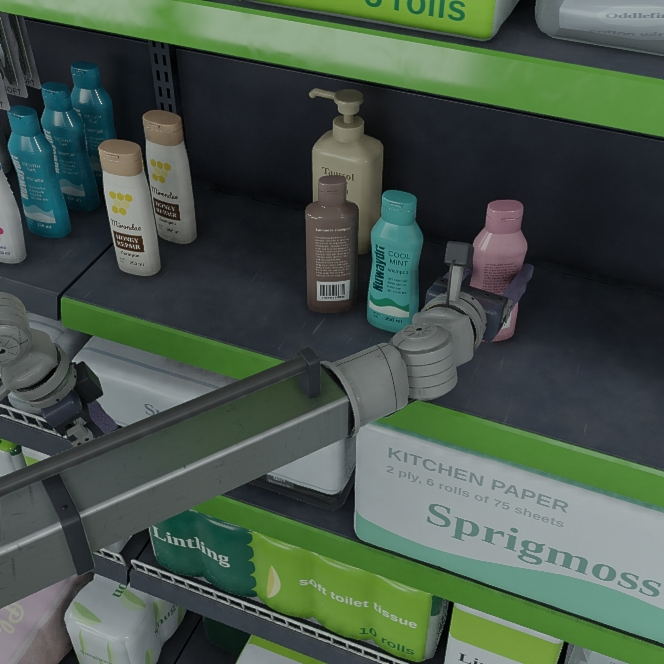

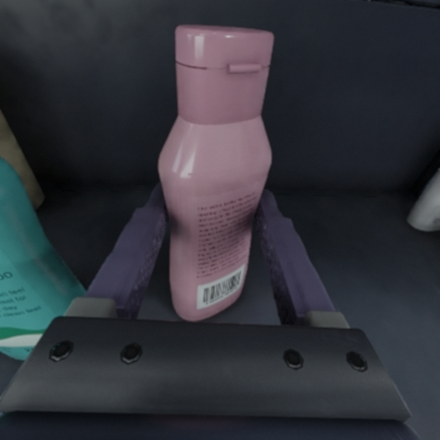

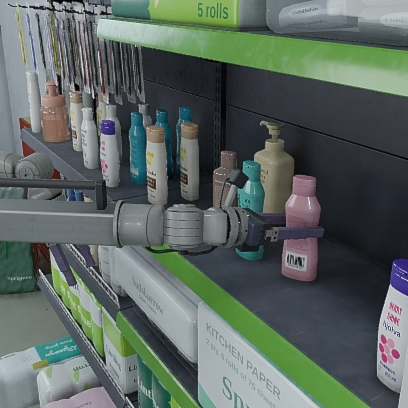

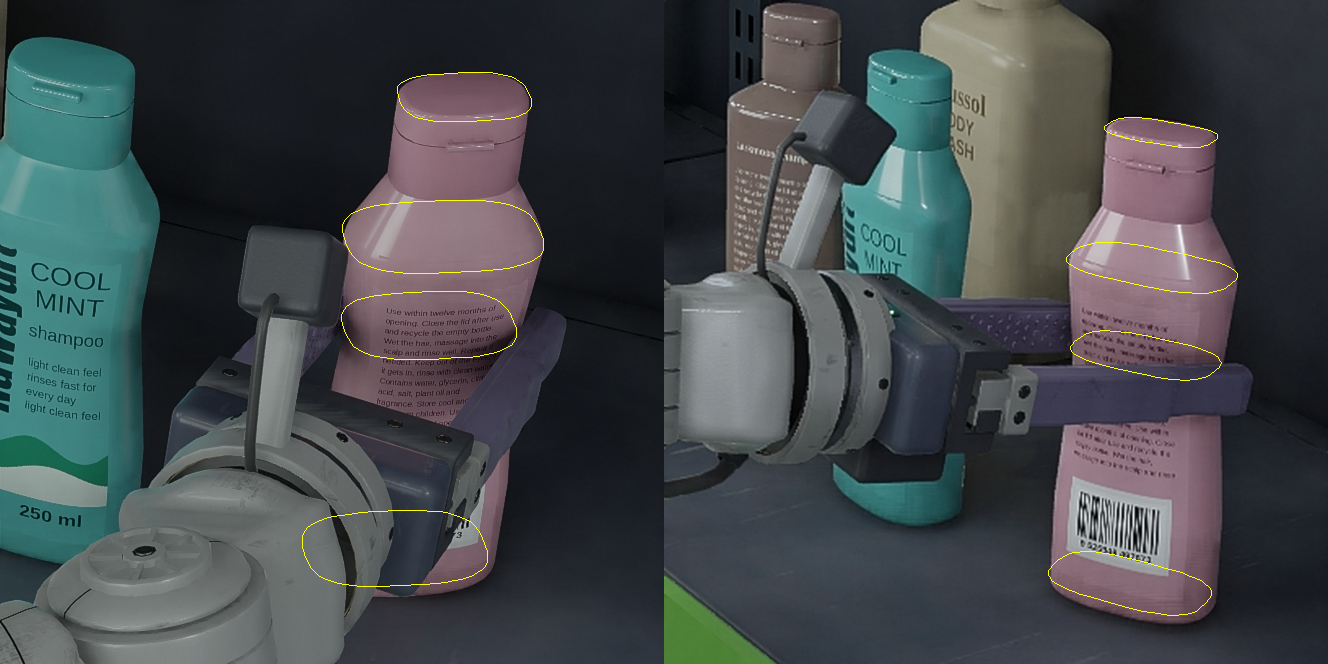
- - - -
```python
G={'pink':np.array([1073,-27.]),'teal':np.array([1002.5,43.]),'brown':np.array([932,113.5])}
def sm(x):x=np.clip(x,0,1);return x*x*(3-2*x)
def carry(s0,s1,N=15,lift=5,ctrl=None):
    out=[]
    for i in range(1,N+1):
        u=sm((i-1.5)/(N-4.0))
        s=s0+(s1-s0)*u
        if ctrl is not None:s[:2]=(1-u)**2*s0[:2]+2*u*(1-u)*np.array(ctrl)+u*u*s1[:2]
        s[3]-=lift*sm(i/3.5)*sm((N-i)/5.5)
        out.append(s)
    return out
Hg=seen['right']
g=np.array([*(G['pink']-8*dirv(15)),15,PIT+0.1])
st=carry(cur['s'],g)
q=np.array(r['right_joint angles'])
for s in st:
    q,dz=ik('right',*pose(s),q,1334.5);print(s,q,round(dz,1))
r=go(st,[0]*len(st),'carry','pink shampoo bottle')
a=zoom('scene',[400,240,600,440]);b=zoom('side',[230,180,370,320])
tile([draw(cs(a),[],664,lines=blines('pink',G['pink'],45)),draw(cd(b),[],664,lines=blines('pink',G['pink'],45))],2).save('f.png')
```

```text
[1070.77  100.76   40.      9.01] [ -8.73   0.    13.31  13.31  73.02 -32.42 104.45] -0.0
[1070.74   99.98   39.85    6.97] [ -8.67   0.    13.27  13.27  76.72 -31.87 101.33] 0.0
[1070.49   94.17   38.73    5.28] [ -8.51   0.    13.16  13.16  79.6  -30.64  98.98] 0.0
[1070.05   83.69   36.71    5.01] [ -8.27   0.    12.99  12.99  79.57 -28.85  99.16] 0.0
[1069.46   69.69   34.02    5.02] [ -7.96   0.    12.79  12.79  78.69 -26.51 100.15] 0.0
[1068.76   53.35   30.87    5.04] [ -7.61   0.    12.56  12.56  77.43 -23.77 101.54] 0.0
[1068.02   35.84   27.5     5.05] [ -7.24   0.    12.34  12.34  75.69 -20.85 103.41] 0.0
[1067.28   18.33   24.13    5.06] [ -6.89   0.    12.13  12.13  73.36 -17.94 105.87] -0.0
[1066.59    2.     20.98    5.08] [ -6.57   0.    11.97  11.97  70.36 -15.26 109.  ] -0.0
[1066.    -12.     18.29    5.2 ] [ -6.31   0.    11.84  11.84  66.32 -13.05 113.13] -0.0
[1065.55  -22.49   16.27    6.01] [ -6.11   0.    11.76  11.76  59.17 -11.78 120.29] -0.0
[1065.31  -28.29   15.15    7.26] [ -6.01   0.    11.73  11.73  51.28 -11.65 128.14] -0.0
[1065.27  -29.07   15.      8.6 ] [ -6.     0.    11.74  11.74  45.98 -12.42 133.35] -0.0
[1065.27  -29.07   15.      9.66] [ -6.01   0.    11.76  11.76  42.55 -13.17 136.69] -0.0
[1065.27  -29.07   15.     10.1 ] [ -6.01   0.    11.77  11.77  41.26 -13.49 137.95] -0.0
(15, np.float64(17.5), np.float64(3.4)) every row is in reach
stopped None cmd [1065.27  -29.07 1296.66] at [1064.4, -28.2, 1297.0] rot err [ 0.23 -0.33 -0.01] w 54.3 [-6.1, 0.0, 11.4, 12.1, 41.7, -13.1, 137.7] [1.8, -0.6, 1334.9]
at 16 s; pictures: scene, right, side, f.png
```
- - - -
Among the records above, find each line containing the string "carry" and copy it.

def carry(s0,s1,N=15,lift=5,ctrl=None):
st=carry(cur['s'],g)
r=go(st,[0]*len(st),'carry','pink shampoo bottle')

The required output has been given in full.